Using a longitudinal qualitative approach Skovholt and Ronnestad (1992) followed 100 therapists and counselors at different levels of experience from first-year graduate students to doctoral level counselors/therapists in order to improve on existing models of supervision. They were able to interview 60 of them in a pre and post intervention (counseling supervision) design. This led to an interesting integrated developmental model which began as an eight stage model but eventually ended up being composed of six developmental phases (Ronnestad & Skovholt, 2003). The use of the term phase in this model was believed to be more indicative of the gradual changes that counselors experience when compared to the more restrictive description "stage." Nonetheless the first three phases in this model are very similar to the three stages mentioned earlier (the Lay Helper; the Beginning Student; the Advanced Student). The last three phases address some of the criticisms of the Integrated Developmental Model discussed by Haynes et al. (2003). These phases include the Novice Professional, Experienced Professional, and Senior Professional phases.

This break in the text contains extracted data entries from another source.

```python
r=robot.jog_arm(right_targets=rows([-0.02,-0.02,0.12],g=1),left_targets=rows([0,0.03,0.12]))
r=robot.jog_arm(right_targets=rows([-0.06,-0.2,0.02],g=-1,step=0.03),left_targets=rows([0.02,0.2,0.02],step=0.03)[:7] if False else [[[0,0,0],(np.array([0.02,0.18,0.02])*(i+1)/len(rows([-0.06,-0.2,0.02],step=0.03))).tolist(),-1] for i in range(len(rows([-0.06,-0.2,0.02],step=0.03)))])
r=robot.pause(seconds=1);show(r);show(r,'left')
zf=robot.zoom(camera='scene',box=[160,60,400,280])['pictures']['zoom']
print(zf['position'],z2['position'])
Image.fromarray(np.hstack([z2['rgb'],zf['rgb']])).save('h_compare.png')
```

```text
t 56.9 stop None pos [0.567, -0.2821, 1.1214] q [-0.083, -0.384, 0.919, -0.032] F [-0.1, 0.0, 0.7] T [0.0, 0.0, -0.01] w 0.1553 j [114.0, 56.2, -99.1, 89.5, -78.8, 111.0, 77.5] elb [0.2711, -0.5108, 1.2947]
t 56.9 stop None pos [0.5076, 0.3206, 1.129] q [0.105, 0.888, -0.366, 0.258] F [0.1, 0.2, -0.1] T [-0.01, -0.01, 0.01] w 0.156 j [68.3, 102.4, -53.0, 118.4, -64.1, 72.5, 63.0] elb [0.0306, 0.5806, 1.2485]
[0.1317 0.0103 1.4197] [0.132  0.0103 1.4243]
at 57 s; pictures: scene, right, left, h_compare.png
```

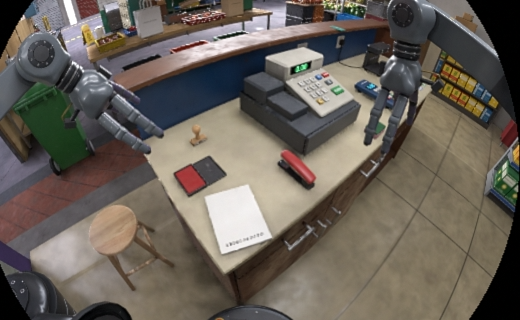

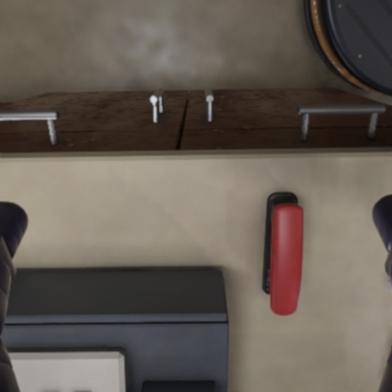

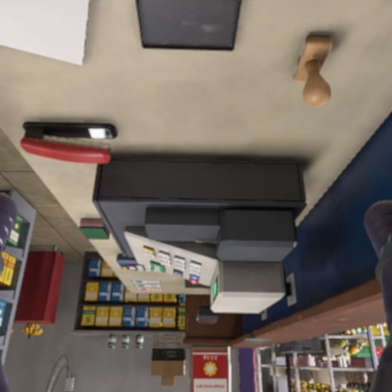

The phases described by Ronnestad and Stovholt (2003) have excellent face validity in describing exactly where the trainee stands in their level of experience. Probably the greatest contribution of this particular theoretical orientation is that Ronnestad and Stovholt (2003) were able to identify 14 themes of development that occurs in counselors over these particular six phases. These 14 themes indicate that the development of a counselor (or therapist) is a very complex process that involves quite a bit of reflection on the part of the developing counselor. These themes can be very important in helping a supervisor to understand how counseling students develop and view themselves over the course of their development. For instance, one theme had to do with the development and integration of the counselor's professional and personal self. As counselors develop they also begin a process of integrating their own self-image into a more holistic viewpoint that resembles the Rogerian notion of self -- congruence.